American Diplomacy

American Diplomacy

Volume III, Number 4, 1998

 

Conducting Diplomacy in the Age of Terrorism
By Kenneth Stammerman

The recent bombings of our embassies in Kenya and Tanzania are not the first such murderous attacks on U.S. diplomatic missions by terrorists. They are an escalation of the targeting by Middle East-based terrorists from our more or less hardened facilities in that region to our more vulnerable missions elsewhere. Experienced Near East and South Asia Bureau (NEA) officers learned long ago that the terrorists of the Osama bin Ladin stripe will be with us for the rest of our lives, and many have learned to adjust their conduct of diplomacy accordingly. The days of the open embassy are gone. The rubble of our embassy in Beirut, the plaque honoring the bombing dead in our embassy in Kuwait, the names of those who have given their lives through the years on the wall in the Department of State lobby, and now the lost innocent lives in the African bombings — all these tell every ambassador, deputy chief of mission (DCM), and regional security officer (RSO) that their embassies are vulnerable.

What are the implications of living and working in this kind of environment? Some op-ed pieces I have read, and some conversations I have had with officers from less risky times and places, look on U.S. missions ideally as open embassies, welcoming the public and our contacts into an island of American life and culture abroad. These same commentators recoil at the idea of living and working in ugly fortress-style edifices, which, while secure, could isolate the embassy and its personnel from the local citizenry.

I would argue that the conduct of diplomacy in such environments, while different, is no more difficult.

In a career spent mostly in NEA missions, I saw the change in the way we conducted diplomacy, often successfully, as our external security circumstances steadily worsened over the years. In the late 1960s, as acting RSO (that's one job the junior officers had in those days, since it mostly meant working with the Marines on handling routine security violations) I had the task of taking photos of explosives being removed by a local bomb-squad from a satchel charge left in the USIS library of one of our NEA embassies. By the time I was again posted to an embassy in that area, in the ‘70s, we had moved to a harder stance with tight searches of people entering the embassy. Setbacks were not yet in vogue, though the inconvenience of the tight access control meant that we and our contacts learned to meet more often outside the embassy than inside it, and the USIS library was no longer located at the embassy.

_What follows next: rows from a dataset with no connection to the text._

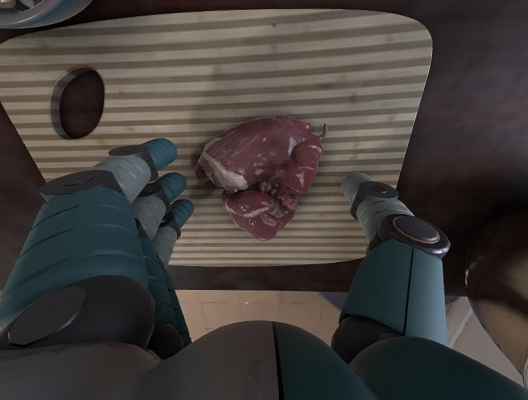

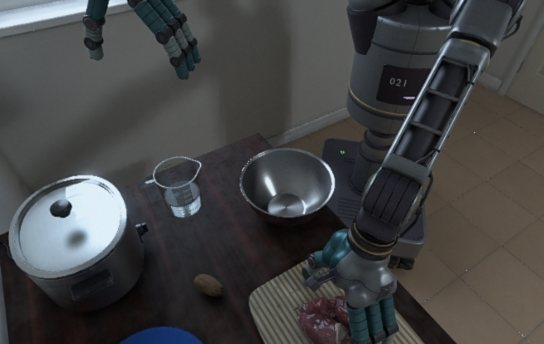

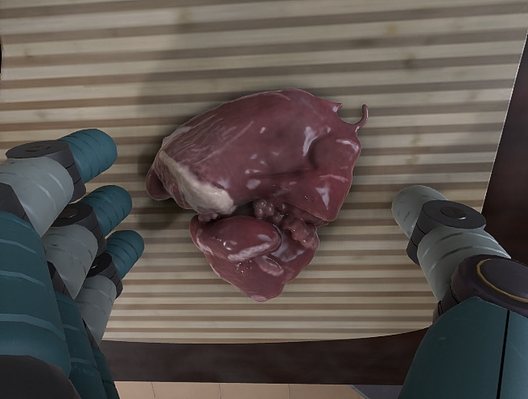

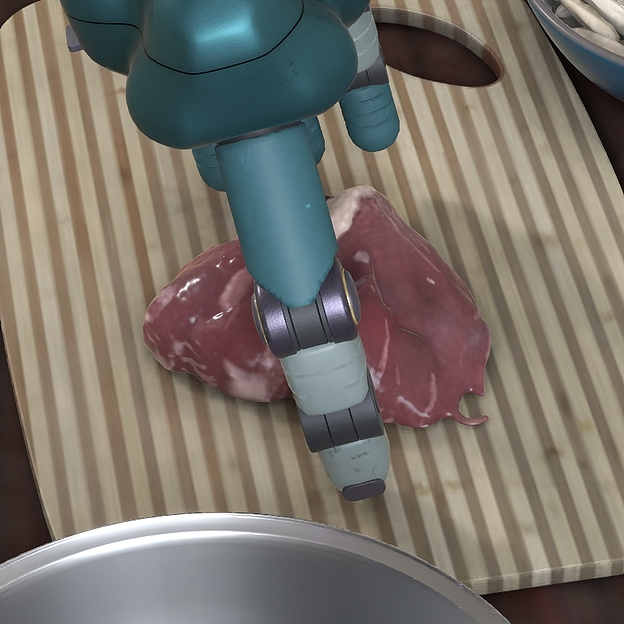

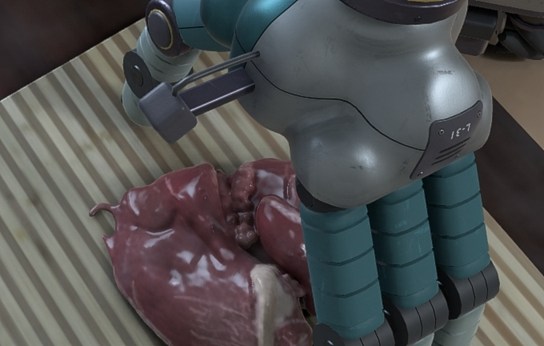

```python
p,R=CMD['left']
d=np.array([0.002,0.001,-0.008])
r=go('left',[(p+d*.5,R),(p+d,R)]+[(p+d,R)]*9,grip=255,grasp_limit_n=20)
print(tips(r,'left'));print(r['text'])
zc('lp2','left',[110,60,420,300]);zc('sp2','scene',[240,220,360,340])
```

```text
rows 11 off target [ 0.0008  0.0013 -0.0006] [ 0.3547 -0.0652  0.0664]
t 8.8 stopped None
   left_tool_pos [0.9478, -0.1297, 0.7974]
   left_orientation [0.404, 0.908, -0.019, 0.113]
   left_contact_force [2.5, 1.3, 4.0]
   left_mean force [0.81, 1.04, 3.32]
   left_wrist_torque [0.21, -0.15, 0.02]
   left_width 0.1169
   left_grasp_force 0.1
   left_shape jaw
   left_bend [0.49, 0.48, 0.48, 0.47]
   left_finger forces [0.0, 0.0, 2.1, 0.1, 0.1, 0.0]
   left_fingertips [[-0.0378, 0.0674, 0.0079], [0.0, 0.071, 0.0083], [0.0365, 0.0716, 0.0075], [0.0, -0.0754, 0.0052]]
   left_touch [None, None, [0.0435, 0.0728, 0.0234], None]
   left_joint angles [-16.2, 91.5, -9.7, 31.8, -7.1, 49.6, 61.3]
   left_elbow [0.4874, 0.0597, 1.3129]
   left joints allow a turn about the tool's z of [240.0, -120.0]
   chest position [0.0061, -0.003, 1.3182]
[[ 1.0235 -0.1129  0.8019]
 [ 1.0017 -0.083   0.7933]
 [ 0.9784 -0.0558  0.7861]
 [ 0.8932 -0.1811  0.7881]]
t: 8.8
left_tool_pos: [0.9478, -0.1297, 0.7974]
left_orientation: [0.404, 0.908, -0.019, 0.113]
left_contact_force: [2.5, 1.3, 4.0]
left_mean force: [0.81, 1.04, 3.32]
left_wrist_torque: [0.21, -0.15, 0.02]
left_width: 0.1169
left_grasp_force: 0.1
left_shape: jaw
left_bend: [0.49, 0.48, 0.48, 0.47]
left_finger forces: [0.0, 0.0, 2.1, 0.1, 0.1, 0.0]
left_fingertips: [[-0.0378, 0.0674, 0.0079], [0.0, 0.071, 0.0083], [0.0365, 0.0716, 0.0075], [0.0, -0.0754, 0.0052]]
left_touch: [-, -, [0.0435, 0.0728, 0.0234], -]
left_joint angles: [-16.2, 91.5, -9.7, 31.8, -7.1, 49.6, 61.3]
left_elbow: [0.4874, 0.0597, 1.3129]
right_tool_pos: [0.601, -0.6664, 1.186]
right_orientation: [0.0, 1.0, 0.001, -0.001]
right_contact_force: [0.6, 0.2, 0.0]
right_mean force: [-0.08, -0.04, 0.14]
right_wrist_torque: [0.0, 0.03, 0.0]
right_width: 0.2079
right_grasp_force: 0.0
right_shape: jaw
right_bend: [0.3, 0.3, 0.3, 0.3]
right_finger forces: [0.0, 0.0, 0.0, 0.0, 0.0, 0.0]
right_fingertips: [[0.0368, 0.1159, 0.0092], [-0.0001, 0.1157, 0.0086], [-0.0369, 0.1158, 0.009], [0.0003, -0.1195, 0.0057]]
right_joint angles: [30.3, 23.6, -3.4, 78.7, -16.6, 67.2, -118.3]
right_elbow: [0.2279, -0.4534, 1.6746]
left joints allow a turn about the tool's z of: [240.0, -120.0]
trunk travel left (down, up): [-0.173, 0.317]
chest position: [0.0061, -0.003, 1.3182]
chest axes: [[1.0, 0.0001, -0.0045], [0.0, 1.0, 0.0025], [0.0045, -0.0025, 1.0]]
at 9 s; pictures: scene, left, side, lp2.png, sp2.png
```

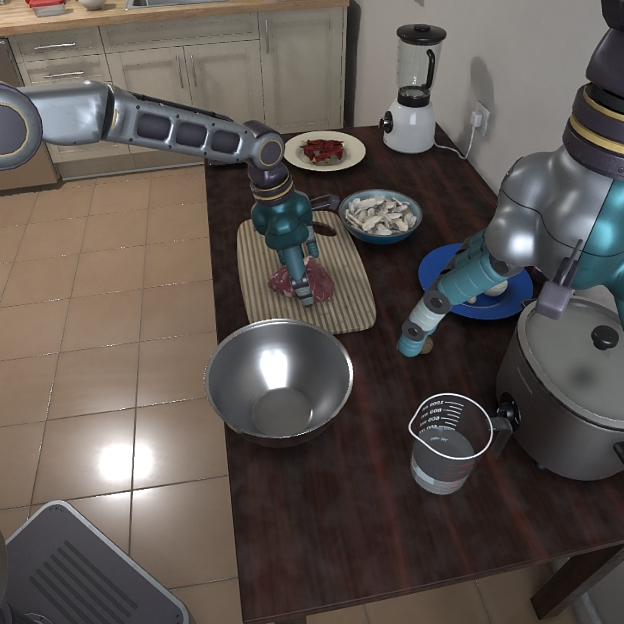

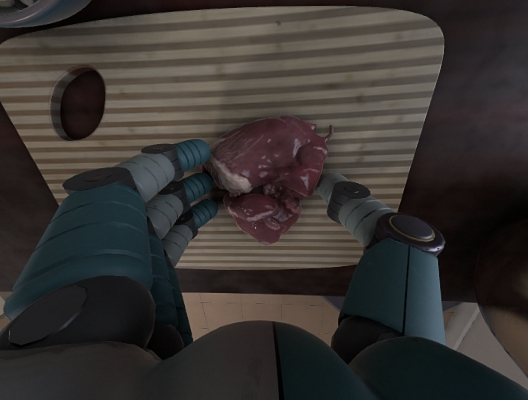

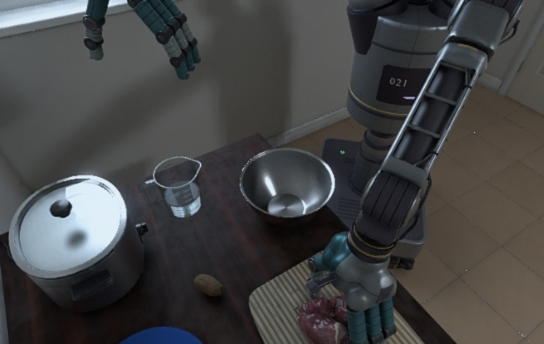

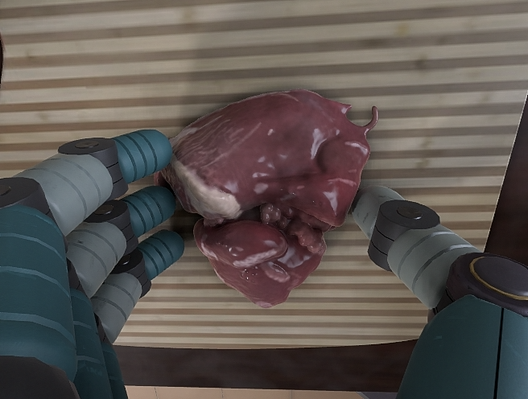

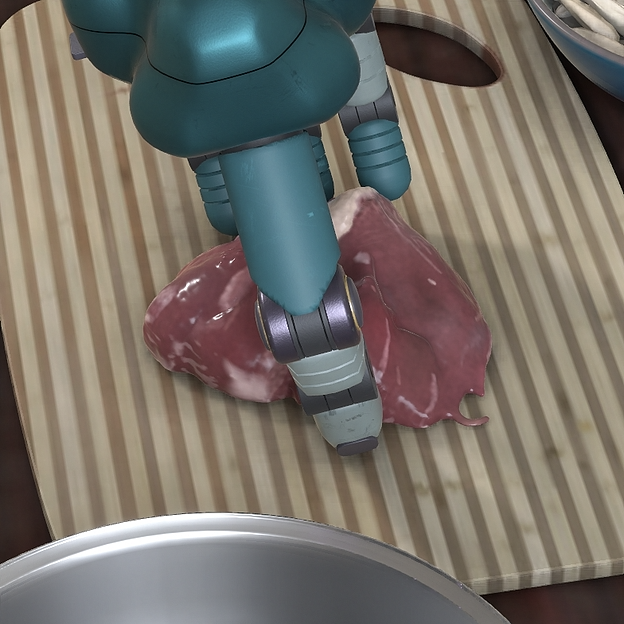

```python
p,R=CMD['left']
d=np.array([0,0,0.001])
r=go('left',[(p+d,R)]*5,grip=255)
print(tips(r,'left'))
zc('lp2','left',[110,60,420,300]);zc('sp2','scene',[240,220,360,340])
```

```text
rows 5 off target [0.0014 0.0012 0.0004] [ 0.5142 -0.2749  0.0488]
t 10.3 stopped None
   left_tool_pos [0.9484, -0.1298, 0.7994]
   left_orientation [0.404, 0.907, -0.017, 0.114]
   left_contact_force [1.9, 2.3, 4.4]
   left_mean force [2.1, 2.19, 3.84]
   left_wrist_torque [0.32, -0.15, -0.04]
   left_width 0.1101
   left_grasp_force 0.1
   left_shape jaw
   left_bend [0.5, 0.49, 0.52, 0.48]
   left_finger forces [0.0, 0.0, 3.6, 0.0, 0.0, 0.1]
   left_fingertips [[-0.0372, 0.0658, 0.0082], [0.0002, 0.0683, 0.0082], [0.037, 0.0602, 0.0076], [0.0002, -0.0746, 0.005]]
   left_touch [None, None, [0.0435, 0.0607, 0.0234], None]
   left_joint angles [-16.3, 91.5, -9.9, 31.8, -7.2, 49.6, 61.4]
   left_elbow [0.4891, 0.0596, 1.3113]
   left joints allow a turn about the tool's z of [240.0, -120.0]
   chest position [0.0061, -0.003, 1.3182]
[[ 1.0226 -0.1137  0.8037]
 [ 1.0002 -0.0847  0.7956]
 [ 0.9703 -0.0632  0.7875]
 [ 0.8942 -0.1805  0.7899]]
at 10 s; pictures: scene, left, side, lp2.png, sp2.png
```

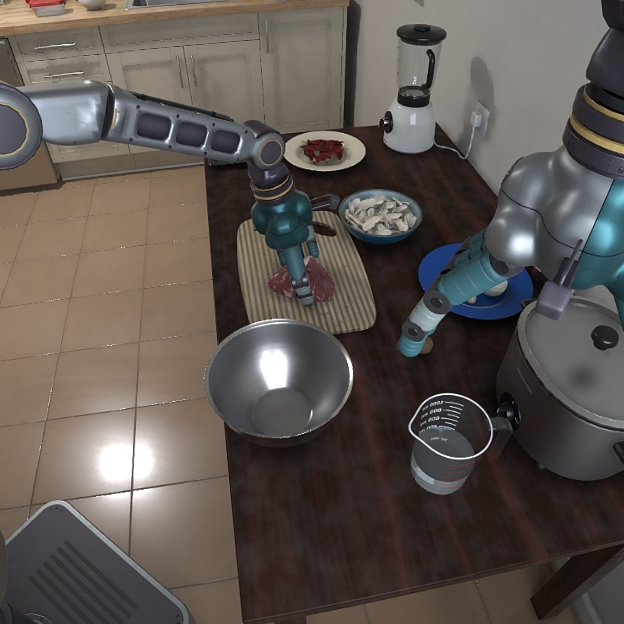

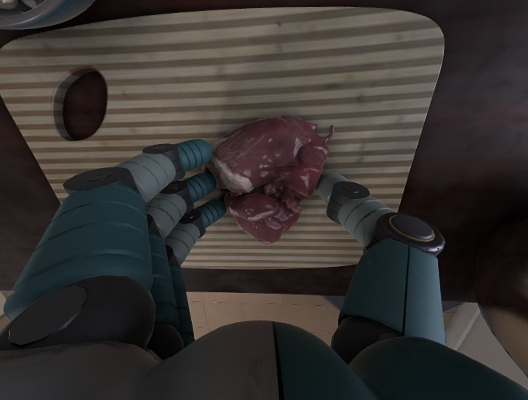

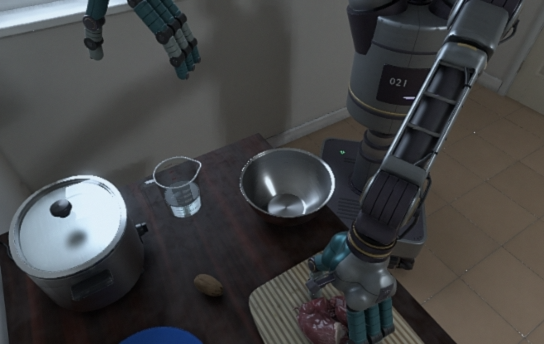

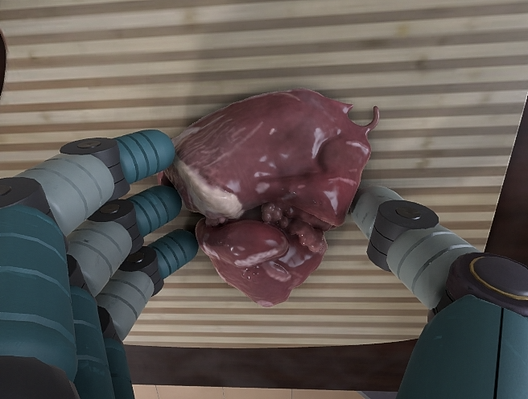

After Teheran and Beirut everything changed. My next post abroad was at Embassy Kuwait in 1987. With the Iran/Iraq War raging just to the north, domestic terrorism, which spilled over into Kuwait from either side in that war and from elsewhere in the region, meant local bombings occasionally added to the steady pounding which shook the walls from the artillery barrages just to our north. I was on the embassy security committee and with the embassy still recovering from its bombing in 1983, security rated a very high priority in everything we did. The embassy compound in Kuwait was isolated, with a big setback; it was a bit shabby and fairly secure, although there were inherent problems with the location which could not be solved until a new location was found. But a new location would cost money, which the usual penny pinchers in State and on Capitol Hill were loathe to spend. (The main security issue which interested the Department about our embassy in those days was whether the embassy employees' association had pirated tapes in its inventory, so a lot of responsibility fell on our RSO and the embassy leadership to deal with the real local security issues.)

In 1989, I moved to Dharan as consul general, where we had a reasonably secure setback, but facilities which we felt were very vulnerable, especially after the Iraqi invasion of Kuwait brought a security threat much closer to the consulate general. We were very fortunate in having a host government in Saudi Arabia which shared our concerns and which committed forces and materièl to beef up our external security in a manner which the Department's Diplomatic Security (DS) Bureau could not even contemplate doing on its own. One wonders, however, whether DS ever understood the risks — they were constantly trying to downgrade the threat ratings of our diplomatic facilities in the Gulf, presumably on budget grounds. Those attempts and corresponding attitudes toward security were a penny wise tactic by Washington-based careerists which has been the bane of effective security practice in the State Department for years.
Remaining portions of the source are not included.